Bisplit graphs -- A Structural and algorithmic study

A dominating set $S$ of a graph $G(V,E)$ is called a \textit{secure dominating set} if each vertex $u \in V(G) \setminus S$ is adjacent to a vertex $v \in S$ such that $(S \setminus \{v\}) \cup \{u\}$ is a dominating set of $G$. The \textit{secure domination number} $γ_s(G)$ of $G$ is the minimum cardinality of a secure dominating set of $G$. The \textit{Minimum Secure Domination problem} is to find a secure dominating set of a graph $G$ of cardinality $γ_s(G)$. In this paper, the computational complexity of the secure domination problem on several graph classes is investigated.
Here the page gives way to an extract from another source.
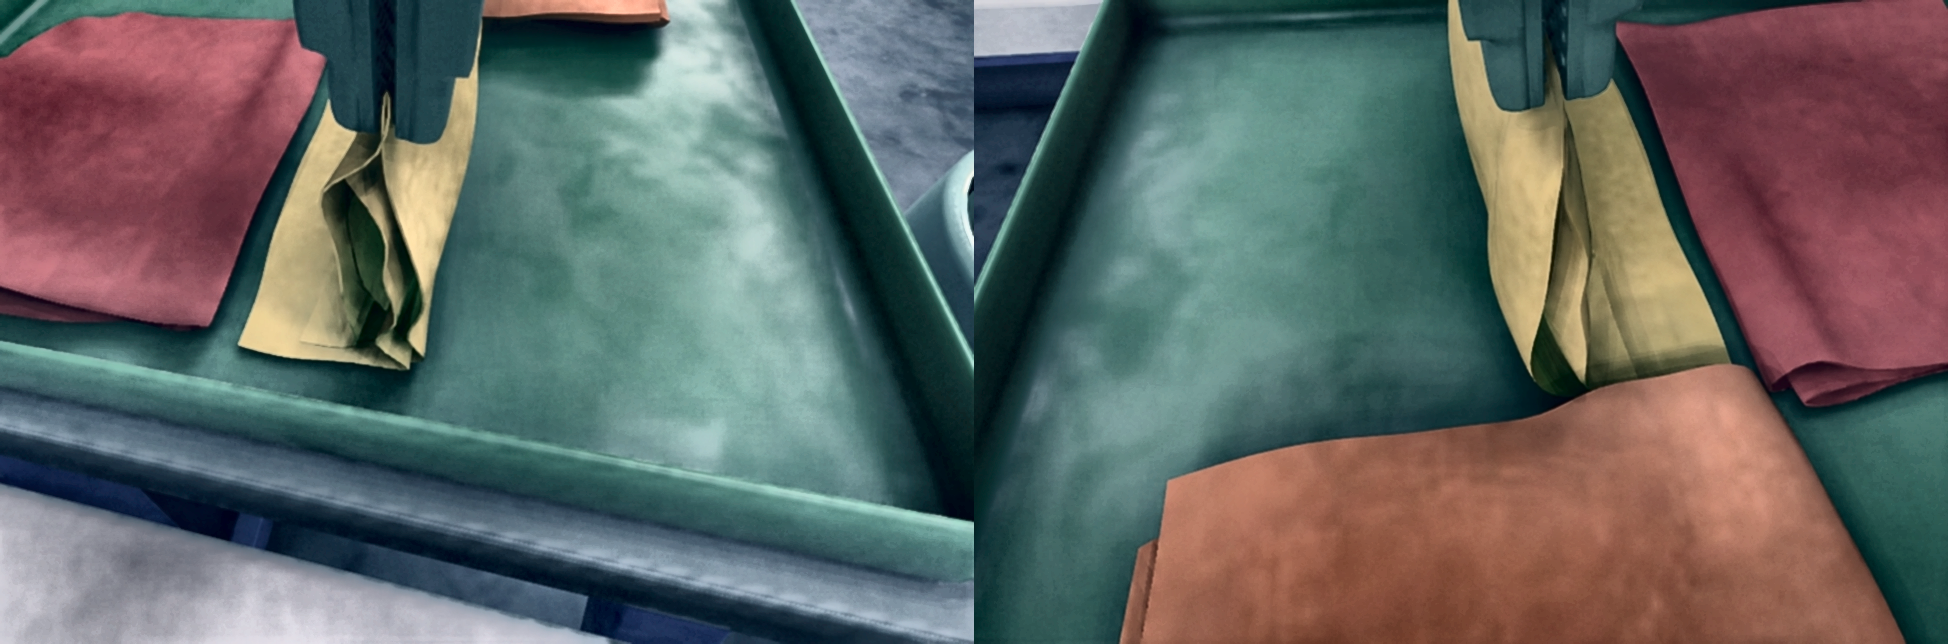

The decision version of secure domination problem was shown to be NP-complete on star(comb) convex split graphs and bisplit graphs. So we further focus on complexity analysis of secure domination problem under additional structural restrictions on bisplit graphs. In particular, by imposing chordality as a parameter, we analyse its impact on the computational status of the problem on bisplit graphs. We establish the P versus NP-C dichotomy status of secure domination problem under restrictions on cycle length within bisplit graphs. In addition, we establish that the problem is polynomial-time solvable in chain graphs. We also prove that the secure domination problem cannot be approximated for a bisplit graph within a factor of $(1-ε)~ln~|V|$ for any $ε> 0$, unless $NP \subseteq DTIME(|V|^{O(log~log~|V|)})$.